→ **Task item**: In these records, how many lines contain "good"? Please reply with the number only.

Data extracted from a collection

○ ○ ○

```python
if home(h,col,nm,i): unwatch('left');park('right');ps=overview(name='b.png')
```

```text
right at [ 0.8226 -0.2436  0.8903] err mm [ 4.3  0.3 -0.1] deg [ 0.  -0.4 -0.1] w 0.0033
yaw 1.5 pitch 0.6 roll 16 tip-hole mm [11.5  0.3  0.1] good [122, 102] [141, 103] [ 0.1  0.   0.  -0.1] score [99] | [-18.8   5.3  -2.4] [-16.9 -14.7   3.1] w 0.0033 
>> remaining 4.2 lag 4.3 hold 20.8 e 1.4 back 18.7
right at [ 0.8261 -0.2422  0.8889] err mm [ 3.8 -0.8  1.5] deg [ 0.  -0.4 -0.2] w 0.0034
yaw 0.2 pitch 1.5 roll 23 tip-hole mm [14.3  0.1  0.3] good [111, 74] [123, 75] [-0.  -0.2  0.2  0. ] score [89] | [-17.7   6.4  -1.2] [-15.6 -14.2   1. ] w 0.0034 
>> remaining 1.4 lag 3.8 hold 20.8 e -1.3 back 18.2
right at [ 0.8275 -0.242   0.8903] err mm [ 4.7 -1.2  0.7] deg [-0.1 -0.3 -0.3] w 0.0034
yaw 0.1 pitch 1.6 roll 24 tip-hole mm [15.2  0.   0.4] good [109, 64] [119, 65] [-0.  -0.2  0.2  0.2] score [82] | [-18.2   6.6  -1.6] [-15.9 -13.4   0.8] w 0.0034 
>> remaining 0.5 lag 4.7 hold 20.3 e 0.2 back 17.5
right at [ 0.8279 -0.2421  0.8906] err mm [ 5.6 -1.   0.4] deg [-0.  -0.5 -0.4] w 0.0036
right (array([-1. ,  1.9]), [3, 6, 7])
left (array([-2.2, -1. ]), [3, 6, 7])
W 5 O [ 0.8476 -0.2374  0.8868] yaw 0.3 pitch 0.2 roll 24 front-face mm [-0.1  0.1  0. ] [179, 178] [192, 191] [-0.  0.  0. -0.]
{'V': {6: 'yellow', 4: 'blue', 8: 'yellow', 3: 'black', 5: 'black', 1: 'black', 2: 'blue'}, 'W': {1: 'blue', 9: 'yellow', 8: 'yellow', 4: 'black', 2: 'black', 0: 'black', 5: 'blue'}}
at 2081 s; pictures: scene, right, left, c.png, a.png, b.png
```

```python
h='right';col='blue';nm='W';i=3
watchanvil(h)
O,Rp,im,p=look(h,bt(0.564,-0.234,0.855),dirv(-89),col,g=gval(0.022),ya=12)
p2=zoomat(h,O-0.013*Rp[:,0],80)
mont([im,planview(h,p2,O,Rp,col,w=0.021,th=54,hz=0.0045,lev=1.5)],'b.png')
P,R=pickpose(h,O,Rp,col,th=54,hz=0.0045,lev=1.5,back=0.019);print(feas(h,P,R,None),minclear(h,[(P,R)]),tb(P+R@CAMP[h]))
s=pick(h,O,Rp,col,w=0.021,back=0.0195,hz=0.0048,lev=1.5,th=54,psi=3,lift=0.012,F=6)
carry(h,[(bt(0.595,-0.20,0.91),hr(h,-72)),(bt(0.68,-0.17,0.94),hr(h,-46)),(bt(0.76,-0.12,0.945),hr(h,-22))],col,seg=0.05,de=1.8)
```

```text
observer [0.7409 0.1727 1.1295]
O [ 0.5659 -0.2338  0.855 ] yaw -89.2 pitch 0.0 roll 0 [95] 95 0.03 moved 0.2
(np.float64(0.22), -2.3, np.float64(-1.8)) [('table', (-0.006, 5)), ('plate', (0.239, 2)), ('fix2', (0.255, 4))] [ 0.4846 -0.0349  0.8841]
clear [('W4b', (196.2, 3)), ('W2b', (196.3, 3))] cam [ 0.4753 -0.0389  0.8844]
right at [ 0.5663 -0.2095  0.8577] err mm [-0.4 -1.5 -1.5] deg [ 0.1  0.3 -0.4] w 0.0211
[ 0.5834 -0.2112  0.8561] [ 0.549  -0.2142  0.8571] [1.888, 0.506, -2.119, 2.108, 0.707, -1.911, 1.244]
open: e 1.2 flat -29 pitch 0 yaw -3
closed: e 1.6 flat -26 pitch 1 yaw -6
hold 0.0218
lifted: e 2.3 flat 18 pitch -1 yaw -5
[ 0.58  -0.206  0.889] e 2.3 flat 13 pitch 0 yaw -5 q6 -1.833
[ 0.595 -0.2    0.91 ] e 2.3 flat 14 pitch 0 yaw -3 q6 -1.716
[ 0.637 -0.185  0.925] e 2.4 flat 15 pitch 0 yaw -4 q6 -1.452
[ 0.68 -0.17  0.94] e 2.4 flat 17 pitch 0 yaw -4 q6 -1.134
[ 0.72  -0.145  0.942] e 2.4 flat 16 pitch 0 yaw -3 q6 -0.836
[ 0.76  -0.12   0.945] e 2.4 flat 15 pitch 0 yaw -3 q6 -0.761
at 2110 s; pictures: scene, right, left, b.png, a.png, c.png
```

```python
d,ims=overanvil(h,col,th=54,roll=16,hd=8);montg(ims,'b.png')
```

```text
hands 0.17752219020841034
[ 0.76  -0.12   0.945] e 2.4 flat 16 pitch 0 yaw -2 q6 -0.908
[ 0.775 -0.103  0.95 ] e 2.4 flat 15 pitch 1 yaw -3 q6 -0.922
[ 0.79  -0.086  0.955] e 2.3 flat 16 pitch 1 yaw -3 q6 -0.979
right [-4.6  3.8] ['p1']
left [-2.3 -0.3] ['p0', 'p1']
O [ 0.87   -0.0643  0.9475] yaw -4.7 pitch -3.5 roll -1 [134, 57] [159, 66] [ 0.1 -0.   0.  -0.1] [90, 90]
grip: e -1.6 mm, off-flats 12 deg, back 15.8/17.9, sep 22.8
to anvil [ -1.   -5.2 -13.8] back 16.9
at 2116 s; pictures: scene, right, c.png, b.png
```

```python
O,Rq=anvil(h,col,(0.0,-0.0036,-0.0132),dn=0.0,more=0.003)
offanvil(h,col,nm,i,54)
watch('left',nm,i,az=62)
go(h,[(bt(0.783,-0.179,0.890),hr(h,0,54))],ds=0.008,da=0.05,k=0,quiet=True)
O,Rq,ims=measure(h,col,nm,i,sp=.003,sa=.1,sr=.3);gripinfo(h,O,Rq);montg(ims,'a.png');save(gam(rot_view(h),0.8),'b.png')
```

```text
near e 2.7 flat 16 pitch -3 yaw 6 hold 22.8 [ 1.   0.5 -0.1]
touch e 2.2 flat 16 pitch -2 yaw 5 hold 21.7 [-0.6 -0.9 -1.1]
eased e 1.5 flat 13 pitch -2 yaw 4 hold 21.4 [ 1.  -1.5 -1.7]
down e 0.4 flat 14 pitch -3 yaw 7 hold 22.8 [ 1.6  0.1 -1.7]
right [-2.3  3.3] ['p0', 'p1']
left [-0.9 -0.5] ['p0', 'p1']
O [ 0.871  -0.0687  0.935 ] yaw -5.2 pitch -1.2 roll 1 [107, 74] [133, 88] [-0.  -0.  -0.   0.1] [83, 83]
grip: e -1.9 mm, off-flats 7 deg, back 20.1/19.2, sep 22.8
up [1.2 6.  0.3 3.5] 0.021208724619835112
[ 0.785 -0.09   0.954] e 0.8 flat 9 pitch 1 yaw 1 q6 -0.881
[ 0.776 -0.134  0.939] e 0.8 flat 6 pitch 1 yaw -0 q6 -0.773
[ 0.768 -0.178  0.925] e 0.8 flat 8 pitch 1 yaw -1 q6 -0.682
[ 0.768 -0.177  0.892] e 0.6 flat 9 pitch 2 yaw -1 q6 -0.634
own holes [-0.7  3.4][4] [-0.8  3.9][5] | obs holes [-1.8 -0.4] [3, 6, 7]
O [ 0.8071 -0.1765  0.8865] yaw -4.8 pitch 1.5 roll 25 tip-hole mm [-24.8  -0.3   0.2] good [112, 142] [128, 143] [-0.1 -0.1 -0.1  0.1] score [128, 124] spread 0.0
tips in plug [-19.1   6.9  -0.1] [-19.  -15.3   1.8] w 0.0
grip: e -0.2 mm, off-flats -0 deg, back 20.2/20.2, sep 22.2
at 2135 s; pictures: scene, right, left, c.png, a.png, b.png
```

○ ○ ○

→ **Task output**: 4